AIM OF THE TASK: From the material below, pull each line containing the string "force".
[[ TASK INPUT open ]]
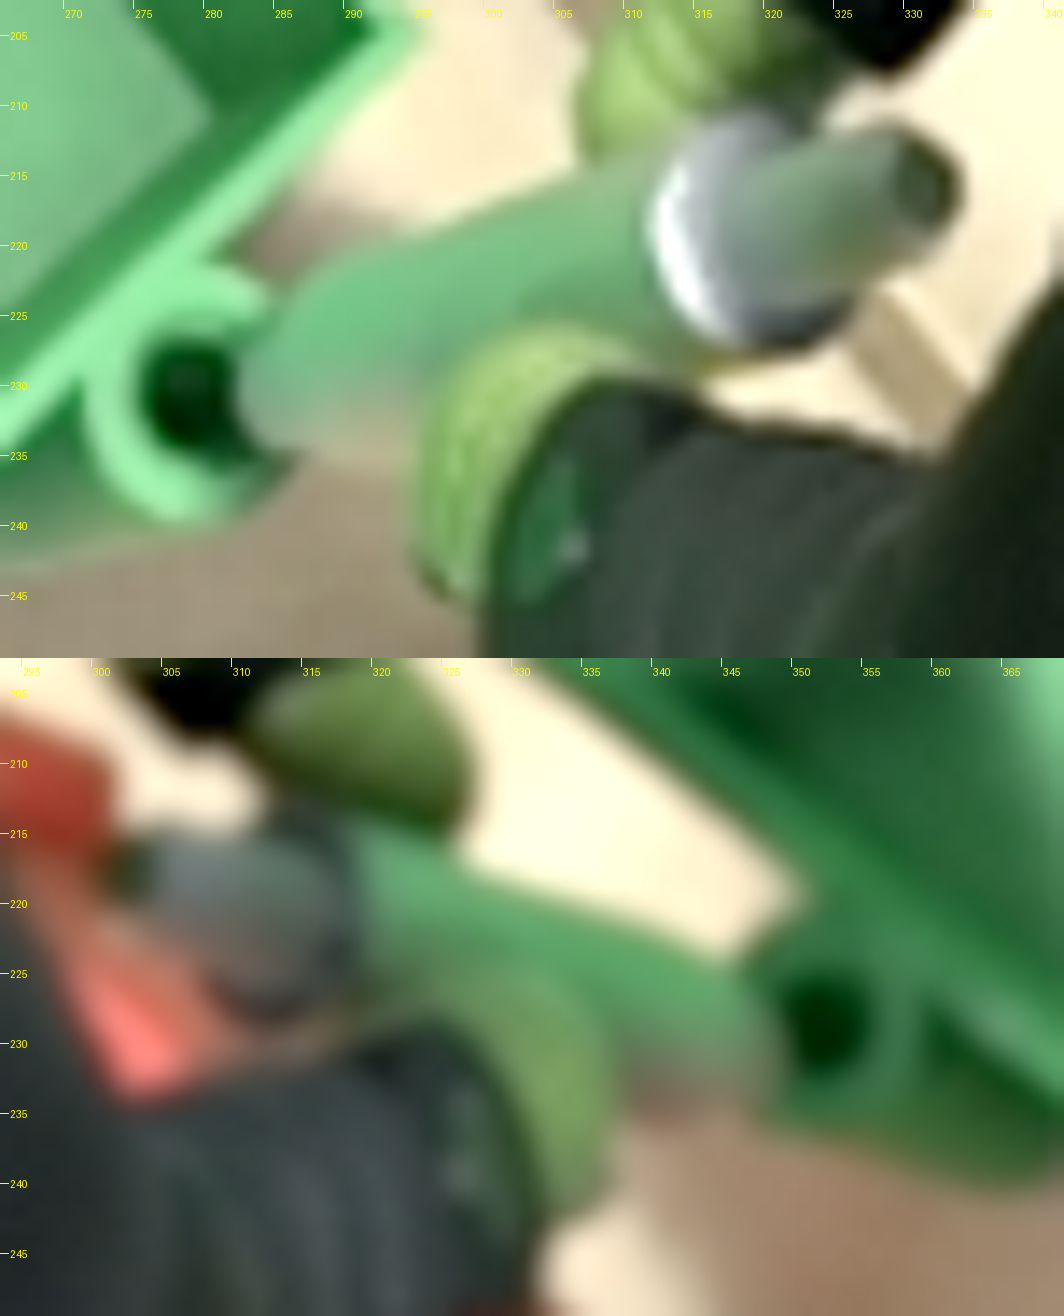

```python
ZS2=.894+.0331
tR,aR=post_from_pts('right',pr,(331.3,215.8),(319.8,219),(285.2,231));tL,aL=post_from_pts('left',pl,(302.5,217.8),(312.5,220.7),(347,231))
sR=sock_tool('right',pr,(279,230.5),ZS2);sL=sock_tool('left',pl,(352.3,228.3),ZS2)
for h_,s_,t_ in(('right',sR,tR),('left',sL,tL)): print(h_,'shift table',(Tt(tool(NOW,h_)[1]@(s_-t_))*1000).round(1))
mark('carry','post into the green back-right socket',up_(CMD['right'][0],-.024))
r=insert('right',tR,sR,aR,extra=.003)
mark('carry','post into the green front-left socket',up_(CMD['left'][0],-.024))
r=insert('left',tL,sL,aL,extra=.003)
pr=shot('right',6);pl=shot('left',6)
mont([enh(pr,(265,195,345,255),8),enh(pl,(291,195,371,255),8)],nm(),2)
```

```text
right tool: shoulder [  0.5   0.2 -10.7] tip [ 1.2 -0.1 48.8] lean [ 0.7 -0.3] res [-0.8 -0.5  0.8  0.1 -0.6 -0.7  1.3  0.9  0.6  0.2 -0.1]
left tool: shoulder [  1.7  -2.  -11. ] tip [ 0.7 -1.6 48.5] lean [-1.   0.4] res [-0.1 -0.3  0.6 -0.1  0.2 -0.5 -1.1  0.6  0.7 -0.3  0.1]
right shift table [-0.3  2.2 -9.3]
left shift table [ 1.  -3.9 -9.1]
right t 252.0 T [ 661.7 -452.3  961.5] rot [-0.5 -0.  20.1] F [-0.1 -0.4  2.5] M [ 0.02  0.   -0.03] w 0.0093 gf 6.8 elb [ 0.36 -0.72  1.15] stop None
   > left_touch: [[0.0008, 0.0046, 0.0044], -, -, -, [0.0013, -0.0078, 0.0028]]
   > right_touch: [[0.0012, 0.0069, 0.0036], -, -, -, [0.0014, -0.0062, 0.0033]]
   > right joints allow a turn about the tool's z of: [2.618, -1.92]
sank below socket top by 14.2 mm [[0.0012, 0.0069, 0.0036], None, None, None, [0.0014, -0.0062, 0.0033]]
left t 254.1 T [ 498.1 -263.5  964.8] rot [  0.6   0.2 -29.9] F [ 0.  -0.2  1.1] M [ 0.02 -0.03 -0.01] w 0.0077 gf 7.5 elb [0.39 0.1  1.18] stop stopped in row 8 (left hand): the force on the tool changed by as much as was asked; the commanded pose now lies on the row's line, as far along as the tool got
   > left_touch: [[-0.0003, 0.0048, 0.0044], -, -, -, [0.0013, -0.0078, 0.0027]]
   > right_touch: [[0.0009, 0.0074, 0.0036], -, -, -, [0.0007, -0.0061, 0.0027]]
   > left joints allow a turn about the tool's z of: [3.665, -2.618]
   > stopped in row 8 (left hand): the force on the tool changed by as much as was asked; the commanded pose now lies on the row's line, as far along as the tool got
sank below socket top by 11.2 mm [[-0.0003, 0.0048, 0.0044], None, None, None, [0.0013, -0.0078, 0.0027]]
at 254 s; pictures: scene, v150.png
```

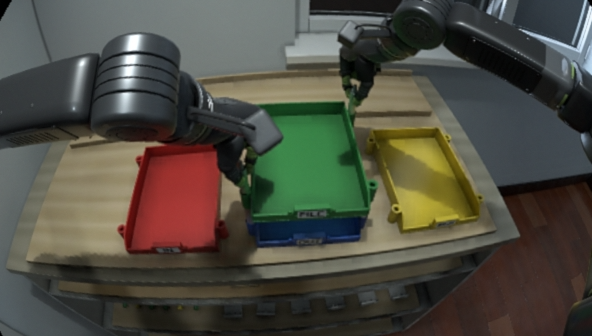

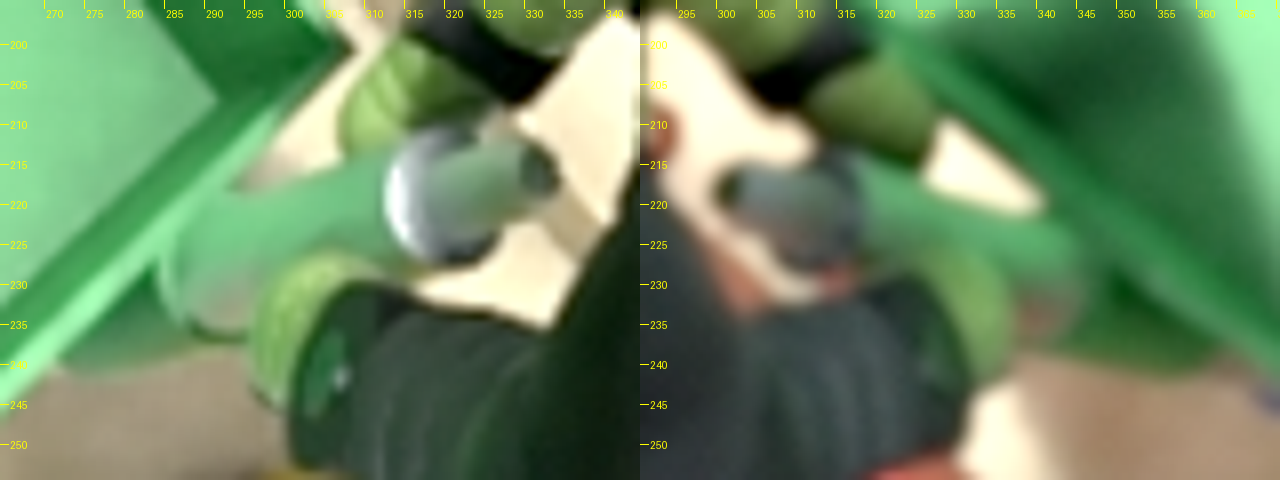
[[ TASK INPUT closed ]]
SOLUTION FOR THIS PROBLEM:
left t 254.1 T [ 498.1 -263.5  964.8] rot [  0.6   0.2 -29.9] F [ 0.  -0.2  1.1] M [ 0.02 -0.03 -0.01] w 0.0077 gf 7.5 elb [0.39 0.1  1.18] stop stopped in row 8 (left hand): the force on the tool changed by as much as was asked; the commanded pose now lies on the row's line, as far along as the tool got
   > stopped in row 8 (left hand): the force on the tool changed by as much as was asked; the commanded pose now lies on the row's line, as far along as the tool got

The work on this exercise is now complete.